I followed up with the company directly, but it punted on all these questions, sending me a statement saying, “We have a longstanding network of research and supply chain partners like PrimaLoft in many countries of the world. We have worked with our suppliers to create the structures that make it possible to process recycled materials on a large scale.”

Photograph: Adidas

It’s worth noting here that the second generation of Future.Craft Loop sneakers only contain 5 to 10 percent recycled material from the first generation, for performance reasons.

There’s also the question of how Adidas will collect its used clothes for recycling in this brave, new, circular world. “We are looking into how that best can be done,” says Freundorfer. She mentioned QR codes that link to information on sending it back, providing customers with shipping labels, and potentially rewarding participating customers with gifts cards or exclusive content. “And then it can be sent to those reverse logistics networks that we're developing right now,” she says.

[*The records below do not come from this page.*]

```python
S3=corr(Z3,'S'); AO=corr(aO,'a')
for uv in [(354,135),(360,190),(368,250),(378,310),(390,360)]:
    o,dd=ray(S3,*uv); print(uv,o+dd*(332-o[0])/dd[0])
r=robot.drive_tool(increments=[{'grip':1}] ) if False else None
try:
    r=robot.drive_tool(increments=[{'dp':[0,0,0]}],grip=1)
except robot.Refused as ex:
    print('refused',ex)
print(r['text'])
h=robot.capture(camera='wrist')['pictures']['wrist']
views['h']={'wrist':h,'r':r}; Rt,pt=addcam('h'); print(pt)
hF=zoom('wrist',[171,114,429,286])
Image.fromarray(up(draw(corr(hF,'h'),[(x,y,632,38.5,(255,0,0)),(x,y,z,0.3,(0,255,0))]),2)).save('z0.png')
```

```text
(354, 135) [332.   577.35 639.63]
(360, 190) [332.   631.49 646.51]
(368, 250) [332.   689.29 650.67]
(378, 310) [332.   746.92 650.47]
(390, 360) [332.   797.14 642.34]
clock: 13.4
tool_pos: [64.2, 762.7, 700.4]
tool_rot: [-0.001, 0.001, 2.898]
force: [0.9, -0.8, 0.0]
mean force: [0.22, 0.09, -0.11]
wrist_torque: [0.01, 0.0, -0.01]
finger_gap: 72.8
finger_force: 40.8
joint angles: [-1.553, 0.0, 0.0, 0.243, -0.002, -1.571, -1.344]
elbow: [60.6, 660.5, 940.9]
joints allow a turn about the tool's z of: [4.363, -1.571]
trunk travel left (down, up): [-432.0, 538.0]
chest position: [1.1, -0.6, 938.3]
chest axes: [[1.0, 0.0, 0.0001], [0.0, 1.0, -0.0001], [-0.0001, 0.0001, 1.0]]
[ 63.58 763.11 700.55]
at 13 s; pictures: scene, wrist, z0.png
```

Adidas has a hard road ahead in this regard. Eileen Fisher, which boasts some of the most loyal customers in the industry and gives out gift cards for each piece someone brings in, has managed to collect only 5 percent of what it produces in any given year.

Conscious Wrap

Design-wise, I liked the anorak and was sad when it came time to give it back. It was comfy and warm, like wearing a hug. The pockets were deep enough to hold an entire insulated water bottle for a hike. Someone saw my picture on Instagram and said I looked like a Star Wars character. Sure, the jacket stained quickly due to the lack of stain repellency, which is almost always achieved through a toxic PFAS coating, so good riddance. The straps for the pockets and to tighten the collar required threading akin to cinching a belt, and so were too fussy for me to bother to ever close them. And as soon as the weather got above 45 degrees, I stopped wearing it—I couldn’t undo it for ventilation when I overheated. (Fruendorfer says for the 2022 commercial release, Adidas is looking into adding recycled zippers and snaps made from the same material as the jacket.)

Photograph: Alden Wicker

Adidas says with the Future.Craft Loop Anorak it is committing to no less than “ending plastic waste.” That’s likely attention-grabbing bluster from the marketing team. Or perhaps optimism from a company headquartered in Germany, a country with a recycling fetish, prodded on by policies that make companies responsible for proper disposal of their products.

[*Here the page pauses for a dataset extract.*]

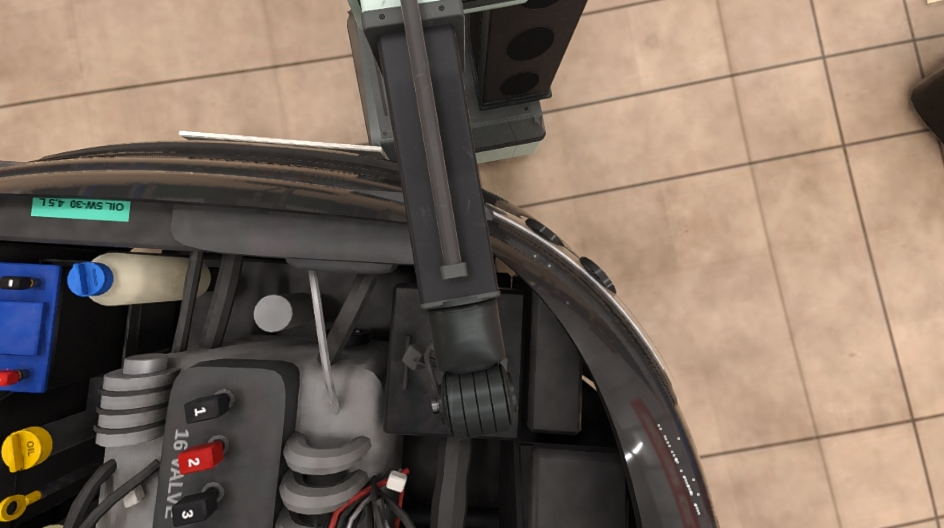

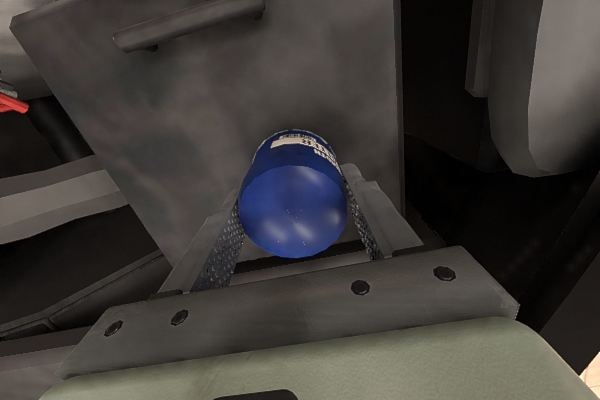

Adidas is a fashion company, and so is approaching sustainability as a design problem that can be solved via innovative consumer products. But from here, it’s hard to see the path from producing a prototype of a jacket to ending the entire, massive problem of plastic waste. Globally, 91 percent of plastic generated isn’t ever recycled, and plastic production is projected to grow by 40 percent by 2030.

“We're already in conversations with multiple brands on how we best can collaborate, because this is really an industry task, and not a task that one brand can solve by itself,” Freundorfer says. But is it an industry task, one best handled by profit-seeking corporations? Or is it a task for governments to tackle, via legislation, better waste collection infrastructure, and international agreements?

True, infinite recycling, from fashion product to fashion product, on a scale of millions—that’s a utopia that still shimmers on the far horizon.